超分子模板法合成新型核交联星形聚合物及其自组装研究

This proposal aims to synthesize a new class of core-crosslinked star-shaped polymers using the supramolecular template strategy and study their self-assembly behavior in controlled binary mixture systems. First, a series of giant surfactants based on functionalized polyhedral oligomeric silsesquioxane (POSS) nanoparticles and polystyrene-b-poly(4-vinylbenzocyclobutene) (PS-b-PBCB) diblock copolymer chains will be synthesized by combining the controlled/“living” radical polymerization technique and the well-documented “sequential click” methodology. Molecular parameters of the resulting giant surfactants, XPOSS-PBCB-b-PS, including molecular weight, molecular weight distribution, and volume fractions of the PS and PBCB blocks, will be tuned to select samples that form highly ordered spherical phases in bulk by phase separation between the POSS heads and polymer tails. Second, using the self-assembled spherical motifs with POSS cores and polymer shells as the template, thermal-induced in situ dimerization of the benzocyclobutene groups in the PBCB block will be optimized to achieve core-crosslinking of individual supramolecular spheres in bulk. Chemical and topological structures of the resultant core-crosslinked star-shaped polymers will be thoroughly characterized. Importantly, by changing the molecular parameters of the giant surfactant precursors, core-crosslinked star-shaped polymers with different molecular weights, different number of shell polymer chains, narrow molecular weight distribution, and structural rigidity can be readily prepared. Third, using these core-crosslinked star-shaped polymers as spherical building blocks, self-assembled ordered structures in their controlled binary mixture systems will be systematically investigated to explore the formation of certain unconventional spherical phases. It is believed that this project will provide a novel supramolecular template synthesis route toward core-crosslinked star-shaped polymers with versatile compositions and parameters, which could serve as a powerful platform to further study unconventional spherical supramolecular assembly in polymeric materials.

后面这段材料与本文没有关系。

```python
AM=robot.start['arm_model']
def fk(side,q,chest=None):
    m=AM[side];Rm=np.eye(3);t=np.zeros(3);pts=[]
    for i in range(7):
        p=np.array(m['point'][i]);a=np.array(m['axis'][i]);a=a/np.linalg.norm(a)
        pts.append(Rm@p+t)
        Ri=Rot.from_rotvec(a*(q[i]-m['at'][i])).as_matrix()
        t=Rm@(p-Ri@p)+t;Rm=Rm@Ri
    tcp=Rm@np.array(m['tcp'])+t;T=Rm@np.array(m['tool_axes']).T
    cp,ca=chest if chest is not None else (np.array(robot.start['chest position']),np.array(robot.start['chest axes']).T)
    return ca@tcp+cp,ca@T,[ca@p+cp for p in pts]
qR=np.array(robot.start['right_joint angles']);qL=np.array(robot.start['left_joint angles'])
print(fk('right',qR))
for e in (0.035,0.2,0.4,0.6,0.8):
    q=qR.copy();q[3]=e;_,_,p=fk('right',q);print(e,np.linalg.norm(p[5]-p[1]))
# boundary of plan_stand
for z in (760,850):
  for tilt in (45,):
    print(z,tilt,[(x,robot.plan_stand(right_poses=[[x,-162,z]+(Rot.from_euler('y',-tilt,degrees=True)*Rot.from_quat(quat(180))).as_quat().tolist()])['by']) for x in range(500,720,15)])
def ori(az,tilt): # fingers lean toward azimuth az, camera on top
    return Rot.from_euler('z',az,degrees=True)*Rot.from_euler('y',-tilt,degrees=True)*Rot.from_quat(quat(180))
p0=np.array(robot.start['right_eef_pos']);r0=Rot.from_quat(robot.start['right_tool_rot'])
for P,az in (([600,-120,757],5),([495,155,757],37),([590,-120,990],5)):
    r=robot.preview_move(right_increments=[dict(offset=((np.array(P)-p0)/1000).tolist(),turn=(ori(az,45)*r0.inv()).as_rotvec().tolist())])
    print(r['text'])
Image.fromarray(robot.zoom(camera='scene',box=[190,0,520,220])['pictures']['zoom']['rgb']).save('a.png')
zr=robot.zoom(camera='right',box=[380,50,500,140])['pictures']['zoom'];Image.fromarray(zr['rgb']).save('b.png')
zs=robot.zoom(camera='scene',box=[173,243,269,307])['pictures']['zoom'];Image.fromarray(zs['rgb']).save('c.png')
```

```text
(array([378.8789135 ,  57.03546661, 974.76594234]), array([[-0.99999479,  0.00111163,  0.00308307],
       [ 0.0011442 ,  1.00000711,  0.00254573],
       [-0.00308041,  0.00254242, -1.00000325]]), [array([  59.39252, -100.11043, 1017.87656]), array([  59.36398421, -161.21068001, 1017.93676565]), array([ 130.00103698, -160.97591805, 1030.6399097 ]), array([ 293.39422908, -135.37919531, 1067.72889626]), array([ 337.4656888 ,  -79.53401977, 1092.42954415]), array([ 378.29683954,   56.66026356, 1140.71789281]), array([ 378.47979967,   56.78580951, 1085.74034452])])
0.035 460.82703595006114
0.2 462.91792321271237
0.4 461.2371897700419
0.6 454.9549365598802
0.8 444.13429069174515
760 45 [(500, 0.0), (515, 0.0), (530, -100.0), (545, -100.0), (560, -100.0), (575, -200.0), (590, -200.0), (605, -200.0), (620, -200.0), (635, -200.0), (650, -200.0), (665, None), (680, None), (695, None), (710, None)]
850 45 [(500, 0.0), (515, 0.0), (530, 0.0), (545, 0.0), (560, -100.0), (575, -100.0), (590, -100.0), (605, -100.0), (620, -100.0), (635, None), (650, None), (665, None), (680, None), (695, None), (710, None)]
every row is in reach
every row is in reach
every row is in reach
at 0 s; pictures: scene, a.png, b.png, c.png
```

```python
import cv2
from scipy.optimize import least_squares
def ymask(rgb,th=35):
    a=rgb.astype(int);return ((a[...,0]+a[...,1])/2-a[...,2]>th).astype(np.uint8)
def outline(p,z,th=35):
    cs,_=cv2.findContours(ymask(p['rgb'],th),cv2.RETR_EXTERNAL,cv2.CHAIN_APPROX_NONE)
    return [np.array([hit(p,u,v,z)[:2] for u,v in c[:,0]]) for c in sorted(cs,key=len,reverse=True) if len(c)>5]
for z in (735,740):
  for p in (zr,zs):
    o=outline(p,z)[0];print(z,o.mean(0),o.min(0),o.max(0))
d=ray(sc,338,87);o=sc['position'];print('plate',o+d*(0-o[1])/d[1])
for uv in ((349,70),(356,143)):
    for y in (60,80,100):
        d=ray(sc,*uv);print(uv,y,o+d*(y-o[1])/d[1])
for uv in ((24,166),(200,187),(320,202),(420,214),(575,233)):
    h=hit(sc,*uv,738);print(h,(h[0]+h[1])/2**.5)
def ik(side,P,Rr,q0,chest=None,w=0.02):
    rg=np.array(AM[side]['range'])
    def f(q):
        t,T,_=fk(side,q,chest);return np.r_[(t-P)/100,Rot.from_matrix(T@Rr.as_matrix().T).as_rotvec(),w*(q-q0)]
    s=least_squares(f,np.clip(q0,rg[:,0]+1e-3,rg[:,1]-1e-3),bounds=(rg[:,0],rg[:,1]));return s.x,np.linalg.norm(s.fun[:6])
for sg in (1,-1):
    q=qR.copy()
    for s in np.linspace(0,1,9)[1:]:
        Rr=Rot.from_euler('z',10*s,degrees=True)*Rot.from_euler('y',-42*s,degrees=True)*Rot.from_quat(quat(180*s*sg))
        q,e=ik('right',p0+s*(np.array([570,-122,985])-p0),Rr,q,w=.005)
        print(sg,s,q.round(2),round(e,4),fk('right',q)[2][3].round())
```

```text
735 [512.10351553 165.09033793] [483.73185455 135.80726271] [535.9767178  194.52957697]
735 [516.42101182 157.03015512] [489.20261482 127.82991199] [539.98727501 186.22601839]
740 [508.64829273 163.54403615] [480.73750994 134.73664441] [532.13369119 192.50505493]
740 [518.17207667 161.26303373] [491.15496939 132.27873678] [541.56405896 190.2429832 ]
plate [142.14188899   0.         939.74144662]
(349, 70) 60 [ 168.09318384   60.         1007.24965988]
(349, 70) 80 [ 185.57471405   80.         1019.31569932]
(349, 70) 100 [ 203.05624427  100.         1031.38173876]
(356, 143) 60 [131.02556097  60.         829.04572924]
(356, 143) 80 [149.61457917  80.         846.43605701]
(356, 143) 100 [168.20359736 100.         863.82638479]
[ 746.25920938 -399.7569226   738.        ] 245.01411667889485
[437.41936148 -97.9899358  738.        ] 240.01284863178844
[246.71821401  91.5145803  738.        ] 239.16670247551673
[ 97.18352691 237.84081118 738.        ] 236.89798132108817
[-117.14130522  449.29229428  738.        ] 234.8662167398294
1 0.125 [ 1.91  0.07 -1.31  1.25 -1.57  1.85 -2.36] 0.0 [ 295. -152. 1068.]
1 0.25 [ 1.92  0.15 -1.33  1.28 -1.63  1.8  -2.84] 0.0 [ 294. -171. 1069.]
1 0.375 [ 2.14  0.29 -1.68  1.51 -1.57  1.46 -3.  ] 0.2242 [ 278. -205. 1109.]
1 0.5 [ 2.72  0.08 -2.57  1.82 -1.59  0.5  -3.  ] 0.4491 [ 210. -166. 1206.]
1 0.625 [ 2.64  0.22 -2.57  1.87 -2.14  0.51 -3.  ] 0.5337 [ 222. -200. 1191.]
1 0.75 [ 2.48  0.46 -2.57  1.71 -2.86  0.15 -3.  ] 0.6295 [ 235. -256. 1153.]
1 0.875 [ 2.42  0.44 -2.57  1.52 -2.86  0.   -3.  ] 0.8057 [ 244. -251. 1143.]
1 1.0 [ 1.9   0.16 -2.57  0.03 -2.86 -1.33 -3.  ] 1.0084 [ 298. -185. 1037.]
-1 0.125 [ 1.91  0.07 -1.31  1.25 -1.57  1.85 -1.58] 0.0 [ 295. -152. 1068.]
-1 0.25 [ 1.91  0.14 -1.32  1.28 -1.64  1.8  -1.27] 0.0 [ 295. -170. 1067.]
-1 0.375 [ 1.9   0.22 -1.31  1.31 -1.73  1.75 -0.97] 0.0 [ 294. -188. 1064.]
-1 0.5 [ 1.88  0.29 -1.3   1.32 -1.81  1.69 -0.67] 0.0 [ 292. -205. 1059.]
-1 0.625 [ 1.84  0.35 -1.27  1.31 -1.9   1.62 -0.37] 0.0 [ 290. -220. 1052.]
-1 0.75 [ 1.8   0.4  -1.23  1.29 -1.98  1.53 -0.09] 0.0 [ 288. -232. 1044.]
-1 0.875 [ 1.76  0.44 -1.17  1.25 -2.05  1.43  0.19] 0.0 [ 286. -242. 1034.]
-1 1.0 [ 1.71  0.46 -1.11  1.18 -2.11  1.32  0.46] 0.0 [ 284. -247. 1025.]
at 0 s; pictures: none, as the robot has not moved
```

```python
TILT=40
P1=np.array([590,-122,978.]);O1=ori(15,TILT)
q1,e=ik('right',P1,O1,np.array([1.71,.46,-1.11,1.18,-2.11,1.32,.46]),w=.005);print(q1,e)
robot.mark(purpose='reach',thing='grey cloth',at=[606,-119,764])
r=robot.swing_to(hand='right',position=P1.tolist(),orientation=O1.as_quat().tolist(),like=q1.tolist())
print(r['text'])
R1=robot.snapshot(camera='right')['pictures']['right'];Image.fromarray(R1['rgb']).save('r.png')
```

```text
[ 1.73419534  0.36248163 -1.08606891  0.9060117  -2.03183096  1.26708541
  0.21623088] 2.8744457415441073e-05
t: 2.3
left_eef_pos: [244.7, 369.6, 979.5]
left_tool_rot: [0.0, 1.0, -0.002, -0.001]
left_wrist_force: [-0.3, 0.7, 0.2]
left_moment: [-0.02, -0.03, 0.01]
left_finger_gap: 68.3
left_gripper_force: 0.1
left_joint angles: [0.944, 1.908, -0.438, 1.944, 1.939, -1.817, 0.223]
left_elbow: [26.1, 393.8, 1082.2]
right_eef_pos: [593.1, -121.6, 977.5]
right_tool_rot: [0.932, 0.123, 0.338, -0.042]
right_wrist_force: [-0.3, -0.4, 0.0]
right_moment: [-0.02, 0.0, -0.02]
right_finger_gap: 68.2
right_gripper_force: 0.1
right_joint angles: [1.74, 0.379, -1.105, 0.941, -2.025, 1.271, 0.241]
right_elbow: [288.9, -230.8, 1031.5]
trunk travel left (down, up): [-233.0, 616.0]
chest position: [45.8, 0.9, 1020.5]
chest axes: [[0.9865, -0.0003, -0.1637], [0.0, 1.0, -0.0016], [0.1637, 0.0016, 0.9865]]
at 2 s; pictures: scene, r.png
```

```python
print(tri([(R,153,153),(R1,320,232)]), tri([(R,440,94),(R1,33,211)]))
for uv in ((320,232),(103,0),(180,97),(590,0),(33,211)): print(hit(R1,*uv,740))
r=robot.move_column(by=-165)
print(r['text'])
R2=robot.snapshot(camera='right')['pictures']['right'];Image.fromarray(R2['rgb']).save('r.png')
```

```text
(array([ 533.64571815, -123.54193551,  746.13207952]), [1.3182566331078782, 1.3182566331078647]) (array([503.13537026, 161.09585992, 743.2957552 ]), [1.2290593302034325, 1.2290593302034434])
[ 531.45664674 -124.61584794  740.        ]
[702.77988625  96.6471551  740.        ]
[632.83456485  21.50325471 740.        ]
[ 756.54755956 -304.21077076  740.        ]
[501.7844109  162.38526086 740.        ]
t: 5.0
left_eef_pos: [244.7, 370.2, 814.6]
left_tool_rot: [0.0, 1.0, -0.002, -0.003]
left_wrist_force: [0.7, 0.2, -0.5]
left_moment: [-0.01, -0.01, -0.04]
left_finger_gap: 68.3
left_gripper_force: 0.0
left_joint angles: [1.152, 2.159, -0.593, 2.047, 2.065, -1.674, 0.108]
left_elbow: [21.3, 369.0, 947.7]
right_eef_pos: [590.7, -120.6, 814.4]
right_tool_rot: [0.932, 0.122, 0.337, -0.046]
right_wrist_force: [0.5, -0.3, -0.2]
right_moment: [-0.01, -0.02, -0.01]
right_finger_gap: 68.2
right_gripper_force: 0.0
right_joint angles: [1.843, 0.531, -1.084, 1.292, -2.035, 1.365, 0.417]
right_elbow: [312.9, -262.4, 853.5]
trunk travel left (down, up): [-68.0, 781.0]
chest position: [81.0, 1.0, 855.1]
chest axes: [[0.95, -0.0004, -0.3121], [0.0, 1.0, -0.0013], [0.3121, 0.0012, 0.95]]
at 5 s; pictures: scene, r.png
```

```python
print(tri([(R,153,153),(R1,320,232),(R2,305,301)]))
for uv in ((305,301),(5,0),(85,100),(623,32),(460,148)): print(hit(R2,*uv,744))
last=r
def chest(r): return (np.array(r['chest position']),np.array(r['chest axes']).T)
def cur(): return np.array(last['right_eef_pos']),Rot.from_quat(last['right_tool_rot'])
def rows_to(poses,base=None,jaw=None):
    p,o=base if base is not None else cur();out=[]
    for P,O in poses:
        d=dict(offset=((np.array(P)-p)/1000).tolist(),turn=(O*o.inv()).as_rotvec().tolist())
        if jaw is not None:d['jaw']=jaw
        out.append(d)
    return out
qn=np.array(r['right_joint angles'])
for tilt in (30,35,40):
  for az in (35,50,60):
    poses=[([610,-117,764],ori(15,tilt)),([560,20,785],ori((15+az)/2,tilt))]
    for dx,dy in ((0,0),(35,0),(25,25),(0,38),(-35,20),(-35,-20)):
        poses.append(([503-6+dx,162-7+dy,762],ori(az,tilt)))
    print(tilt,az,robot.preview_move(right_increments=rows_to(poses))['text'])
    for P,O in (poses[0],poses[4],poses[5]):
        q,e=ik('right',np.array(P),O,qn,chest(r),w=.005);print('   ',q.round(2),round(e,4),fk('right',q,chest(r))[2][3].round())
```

本项目拟通过本体超分子模板法合成一类新型核交联星形聚合物，并研究其在可控二元混合体系中的自组装行为。计划开展以下三个方面的研究：(1) 合成含有苯并环丁烯可交联位点的基于多面体齐聚倍半硅氧烷的巨型表面活性剂分子，通过分子参数的调节使其在本体中自组装形成高度有序的体心立方球状相；(2) 以此球状有序结构为本体超分子模板，利用加热诱导的苯并环丁烯官能团的二聚反应，实现自组装球状结构单元的原位交联，制备尺寸可调、分子量分布可控的新型核交联星形聚合物；(3) 以此核交联星形聚合物作为球状高分子纳米粒子，研究其在可控的二元混合体系中的自组装行为，期望获得若干种非常规球状自组装相态并研究其形成机理。本项目将发展一种新颖的本体超分子模板合成路线，制备一类新型核交联星形聚合物，探究其二元混合体系中的非常规球状相结构的生成，为对该类材料的理论和应用研究奠定基础。

嵌段共聚物在本体中自组装形成的高度有序相结构是近年来研究的热点问题之一。特别是近年来在软物质体系中被陆续发现的类似金属合金体系中的一系列非常规球状相，引发了研究者们的极大兴趣。在本项目的研究中，我们计划从一种不同的策略出发，试图获得高分子体系中的非常规球状相并理解其形成的机理。为了实现这一点，我们计划通过模板法制备一类高接枝密度的核交联星形聚合物，其特点在于单个聚合物分子可被视为一个球状的“纳米原子”，并可被进一步用于在本体中直接进行排列和组装。为了实现这个目标，我们将具有苯并环丁烯官能团的单体与苯乙烯单体共聚，得到PS-b-PBCB嵌段共聚物，并基于此合成了一系列类似三嵌段共聚物的、含可交联PBCB嵌段的巨型表面活性剂分子XPOSS-PBCB-PS。通过调节分子参数，获得体心立方球状相，并以此有序结构为模板，在本体中通过苯并环丁烯的热致二聚反应实现原位交联，即可得到核交联星形聚合物。更加有趣的是，在对不含PBCB嵌段的对照组DPOSS-PS的研究中，我们意外的发现同样可通过高温处理实现对DPOSS头基的交联，推测其交联机理为脱水反应或倍半笼硅氧烷的开环重排反应。这种方法得到的样品具有更高的产率和更窄的尺寸分布，有望提供一种简单的策略制备核交联聚合物。此外，对巨型表面活性剂共混体系的初步研究也证明了可通过不同头基XPOSS-PS共混的方法得到不同的自组装结构；而对多头基巨型表面活性剂的研究进一步揭示了分子拓扑结构如何影响嵌段共聚物自组装行为。本项目的顺利开展验证了在本体中通过模板法合成核交联星形聚合物的可行性，并为系统研究其自组装行为提供了材料的平台。